I ran into a few problems where i had to check absolute\conditional convergence of a few integrals.
I'm sure theres a method to check this, i just can't find the trick.
I wan't help with one of the problems so that i can get the rest on my own.
Check absolute or conditional convergence of the integral:
$$\int_{0}^{\infty}\frac{\sin x}{1+x^{2}}dx$$
thanks in advance,
yaron
On
This is absolutely convergent. The intuition here is that the absolute value of our function is "small" when $x$ is large.
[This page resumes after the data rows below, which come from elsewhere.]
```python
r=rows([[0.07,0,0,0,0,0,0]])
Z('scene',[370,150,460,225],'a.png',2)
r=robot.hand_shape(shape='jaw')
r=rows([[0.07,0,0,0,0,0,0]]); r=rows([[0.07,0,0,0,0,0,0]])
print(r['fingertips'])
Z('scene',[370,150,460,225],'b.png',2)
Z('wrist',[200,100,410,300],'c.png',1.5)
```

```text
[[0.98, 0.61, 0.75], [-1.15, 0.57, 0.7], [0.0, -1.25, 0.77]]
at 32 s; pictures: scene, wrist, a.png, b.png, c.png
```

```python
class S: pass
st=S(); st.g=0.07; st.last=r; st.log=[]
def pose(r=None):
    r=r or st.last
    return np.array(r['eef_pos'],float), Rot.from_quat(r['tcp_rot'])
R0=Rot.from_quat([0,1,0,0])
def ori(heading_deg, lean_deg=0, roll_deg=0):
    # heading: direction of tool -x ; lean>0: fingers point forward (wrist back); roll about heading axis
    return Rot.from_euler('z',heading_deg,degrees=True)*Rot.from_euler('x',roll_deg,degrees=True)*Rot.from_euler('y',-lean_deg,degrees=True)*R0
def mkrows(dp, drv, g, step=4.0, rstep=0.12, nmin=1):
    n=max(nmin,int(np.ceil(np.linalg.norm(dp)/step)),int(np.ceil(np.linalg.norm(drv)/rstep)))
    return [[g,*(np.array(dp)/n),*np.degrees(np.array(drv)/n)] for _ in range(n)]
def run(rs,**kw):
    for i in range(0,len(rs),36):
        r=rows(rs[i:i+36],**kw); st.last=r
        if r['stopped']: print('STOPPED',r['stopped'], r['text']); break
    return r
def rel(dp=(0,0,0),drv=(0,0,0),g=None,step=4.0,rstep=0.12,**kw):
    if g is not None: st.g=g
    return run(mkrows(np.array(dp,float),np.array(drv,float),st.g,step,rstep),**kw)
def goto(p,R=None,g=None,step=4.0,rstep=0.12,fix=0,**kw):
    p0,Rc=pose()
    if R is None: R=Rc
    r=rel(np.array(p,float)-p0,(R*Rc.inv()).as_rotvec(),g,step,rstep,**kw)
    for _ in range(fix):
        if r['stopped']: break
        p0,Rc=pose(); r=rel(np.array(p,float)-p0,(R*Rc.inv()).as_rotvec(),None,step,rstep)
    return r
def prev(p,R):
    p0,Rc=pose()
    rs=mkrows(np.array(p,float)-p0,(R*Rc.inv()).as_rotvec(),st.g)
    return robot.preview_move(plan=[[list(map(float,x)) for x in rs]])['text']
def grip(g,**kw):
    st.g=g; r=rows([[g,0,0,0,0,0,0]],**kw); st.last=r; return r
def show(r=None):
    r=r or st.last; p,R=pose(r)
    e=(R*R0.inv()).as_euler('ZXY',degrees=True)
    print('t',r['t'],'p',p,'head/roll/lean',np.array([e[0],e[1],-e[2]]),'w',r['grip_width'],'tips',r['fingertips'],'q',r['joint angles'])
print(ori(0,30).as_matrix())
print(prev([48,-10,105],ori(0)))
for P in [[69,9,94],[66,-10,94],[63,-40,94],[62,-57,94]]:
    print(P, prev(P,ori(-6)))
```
Since $|\sin x| \le 1$ for all $x$, we have $$\left|\frac{\sin x}{1+x^2}\right| \le \frac{1}{1+x^2}.$$ The integral $$\int_0^\infty \frac{dx}{1+x^2}$$ converges. If we want to be formal about the proof, note that $$\int_0^M \frac{dx}{1+x^2}=\arctan M,$$ and $\arctan M \to \frac{\pi}{2}$ as $M\to\infty$.
So by Comparison $\int_0^\infty \frac{|\sin x|}{1+x^2}\,dx$ converges, and therefore $\int_0^\infty \frac{\sin x}{1+x^2}\,dx$ converges absolutely.
We give a somewhat more messy alternate approach. Break up our original integral as $$\int_0^1 \frac{\sin x}{1+x^2}\,dx +\int_1^\infty \frac{\sin x}{1+x^2}\,dx.$$
The first integral is no problem, a respectable function over a finite interval. For the second, note that $$\left|\frac{\sin x}{1+x^2}\right| \le \frac{1}{x^2}$$ if $x\ge 1$. But $\int_1^\infty \frac{dx}{x^2}$ converges.
In order to make comparisons, we need to have a collection of integrals that we know converge or diverge. One of the most important classes of integrals to compare with are the integrals $$\int_1^\infty \frac{dx}{x^p}.$$ This converges if $p\gt 1$, and diverges if $p\le 1$.
Compare with $$\int_0^\infty {dx\over 1 + x^2}$$.